Semantic Web Workshop - ISNID
Inferential Semantics for Networked Image Data:
Supporting the Derivation and Management of Semantic Attributes for Web-Based Multimedia Content
Harold Boley (DFKI) and Jos De Roo (AGFA)
Background (AGFA and DFKI)
- At Agfa, the declarative Eve and
Euler systems have
been developed for capturing and transforming networked image data.
- The Euler work has incorporated image annotations on the basis
of the W3C's RDF standard.
- At DFKI, the inference rule system
RFML has been developed,
which can be applied to annotations for deriving new semantic
attributes.
- The joint RuleML
Initiative has started to unify the various markups for XML and
RDF inference rules.
Building the future (taken from Tim Berners-Lee)

Problem
- In practice, there is a lot of simple rules that can operate
on a combination of extracted image features (obtained via image
analysis) and additional image-related data.

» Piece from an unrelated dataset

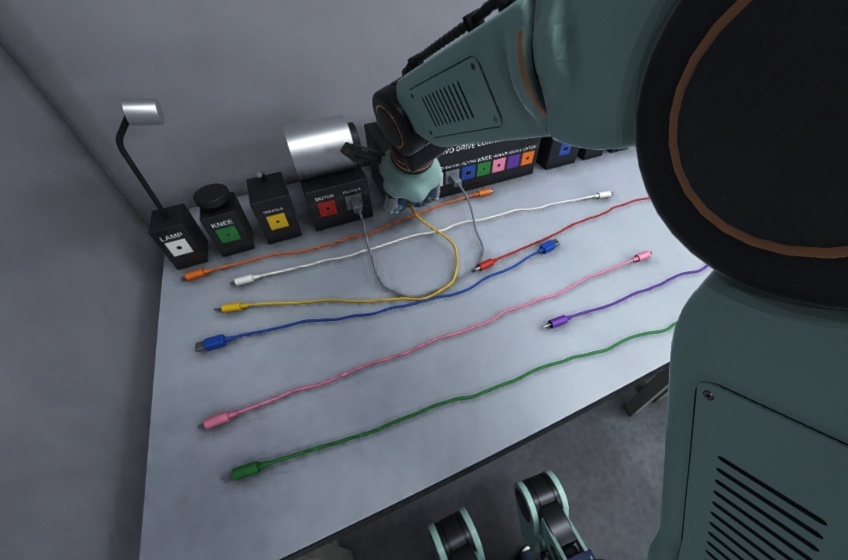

- The implicit meaning in image data can thus be made explicit.
- We study the issue of how to infer (only) meaningful facts from
networked image data.
- In the non-distributed case, the semantics of some centralized
image data can be regarded model-theoretically, as the set of
facts whose deduction is sanctioned by the given rules.

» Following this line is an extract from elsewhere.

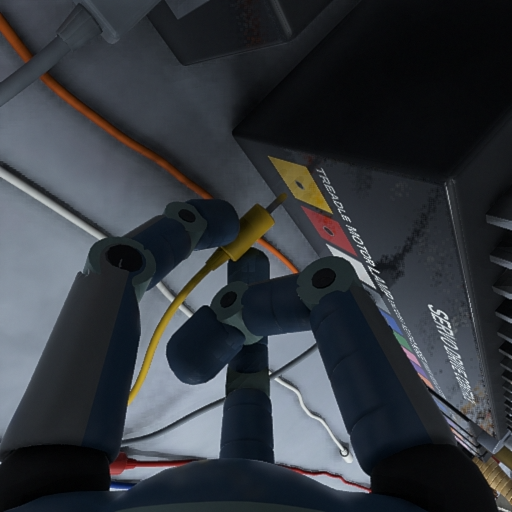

- For example, rules can infer the transitive closure of a centralized
'connected' attribute. In the distributed case, we usually have an
open network of image data, for which no model-theoretic semantics
exists.
- In the example, the transitive closure of a distributed
multi-sensor-derived 'connected' attribute may never form a single
stable set.
Proposal
- We thus propose tailored, "least power" mechanisms for inferencing
with attributes specific for images such as topology, gemometry,
texture and color.
- These mechanisms will be layered such that the appropriate
mechanism is easily identified for each given task (e.g., a functional
mechanism will be used for computing with measurements, thus avoiding
relational search whenever possible).
- The work will be done on the basis of real-world (Agfa) image examples
and their annotations. The examples will be classified along relevant
dimensions, e.g. according to descriptive complexity, for testing
the layered inference mechanisms.
Architecture
- Furthermore, to exploit the networked character of the given (Agfa)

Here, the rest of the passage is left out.